Background technology:
Traditional methylprednisolone 9, the production technique of 11-deestering material is a raw material with the wet product of intermediate 11-sulphonate, acetic acid and Potassium ethanoate, carry out 9, the 11-de-ester reaction is rapidly heated to abundant backflow, dilution after reaction finishes, filtration, dry methylprednisolone 9, the 11-deestering material of getting.Its shortcoming is: the wet product of this process using sulfonyl compound feed intake; the water content instability of sulfonyl compound, the ratio of dissolving back acetic acid and water is indefinite, makes the reaction reflux temperature fluctuate up and down; the structure of temperature drift meeting demolition purpose product causes principal product quality and yield lower.
Summary of the invention:
The present invention is directed to the problem that prior art exists, a kind of methylprednisolone series product 9 are provided, the producing and manufacturing technique of 11-deestering material, with the wet product of 11-sulphonate, acetic acid, Potassium ethanoate is raw material, be rapidly heated to abundant backflow, add temperature control water, regulate back flow reaction and under the temperature of the best, carry out, dilution after reaction finishes, filtration, dry methylprednisolone 9, the 11-deestering material of getting.
Dehydrogen substance 11-sulphonate
Methylprednisolone 9, the 11-deestering material
(R
1=-CH
3Or-H; R
2=-H or-OH or-OCOCH
3)
But add the ratio of temperature control water quick adjustment acetic acid and water, make reflux temperature stable, avoided the ruined phenomenon of product structure that causes owing to temperature is too high, the quality and the yield of product significantly improve.

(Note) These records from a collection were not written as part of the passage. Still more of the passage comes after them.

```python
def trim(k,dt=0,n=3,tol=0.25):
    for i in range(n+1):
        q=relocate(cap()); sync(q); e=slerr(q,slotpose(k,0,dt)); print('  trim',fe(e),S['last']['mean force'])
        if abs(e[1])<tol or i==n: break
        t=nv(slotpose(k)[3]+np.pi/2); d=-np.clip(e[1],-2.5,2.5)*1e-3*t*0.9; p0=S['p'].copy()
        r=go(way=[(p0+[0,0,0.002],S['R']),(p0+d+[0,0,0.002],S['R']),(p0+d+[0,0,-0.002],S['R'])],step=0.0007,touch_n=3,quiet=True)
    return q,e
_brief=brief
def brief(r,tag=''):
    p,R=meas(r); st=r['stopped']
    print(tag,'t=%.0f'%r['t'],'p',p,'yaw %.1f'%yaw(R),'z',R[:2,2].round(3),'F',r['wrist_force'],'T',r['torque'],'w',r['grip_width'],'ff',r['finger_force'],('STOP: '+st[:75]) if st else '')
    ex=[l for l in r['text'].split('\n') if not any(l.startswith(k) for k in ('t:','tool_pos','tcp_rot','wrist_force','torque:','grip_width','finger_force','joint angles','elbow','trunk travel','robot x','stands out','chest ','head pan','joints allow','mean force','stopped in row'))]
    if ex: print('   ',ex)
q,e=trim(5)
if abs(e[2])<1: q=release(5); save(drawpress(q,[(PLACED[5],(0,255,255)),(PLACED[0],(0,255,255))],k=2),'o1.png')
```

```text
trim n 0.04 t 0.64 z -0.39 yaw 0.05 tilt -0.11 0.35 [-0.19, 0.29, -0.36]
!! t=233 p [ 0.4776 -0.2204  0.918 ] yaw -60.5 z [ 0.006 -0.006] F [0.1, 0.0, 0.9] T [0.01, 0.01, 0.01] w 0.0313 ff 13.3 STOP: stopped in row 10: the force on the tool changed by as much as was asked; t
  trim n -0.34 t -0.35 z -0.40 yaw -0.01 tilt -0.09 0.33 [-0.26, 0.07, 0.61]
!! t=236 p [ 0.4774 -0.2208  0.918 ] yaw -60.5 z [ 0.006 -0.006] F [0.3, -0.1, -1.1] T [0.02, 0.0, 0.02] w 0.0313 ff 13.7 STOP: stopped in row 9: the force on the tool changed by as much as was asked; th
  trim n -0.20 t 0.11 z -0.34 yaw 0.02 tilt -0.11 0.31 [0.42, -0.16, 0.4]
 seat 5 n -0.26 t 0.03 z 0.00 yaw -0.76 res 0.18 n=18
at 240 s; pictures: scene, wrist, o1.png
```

In order to realize purpose of the present invention, the invention provides following technical scheme:
With the intermediate dehydrogen substance is raw material, carries out the sulphur esterification with methylsulfonyl chloride, and after reaction finished, dilution, filtration got the wet product of sulfonyl compound.With the wet product of 11-sulphonate, acetic acid, Potassium ethanoate is raw material, is rapidly heated to abundant backflow, adds temperature control water, regulates back flow reaction and carries out under 109 ℃ ± 2 ℃, dilution after reaction finishes, filtration, dry methylprednisolone 9, the 11-deestering material of getting.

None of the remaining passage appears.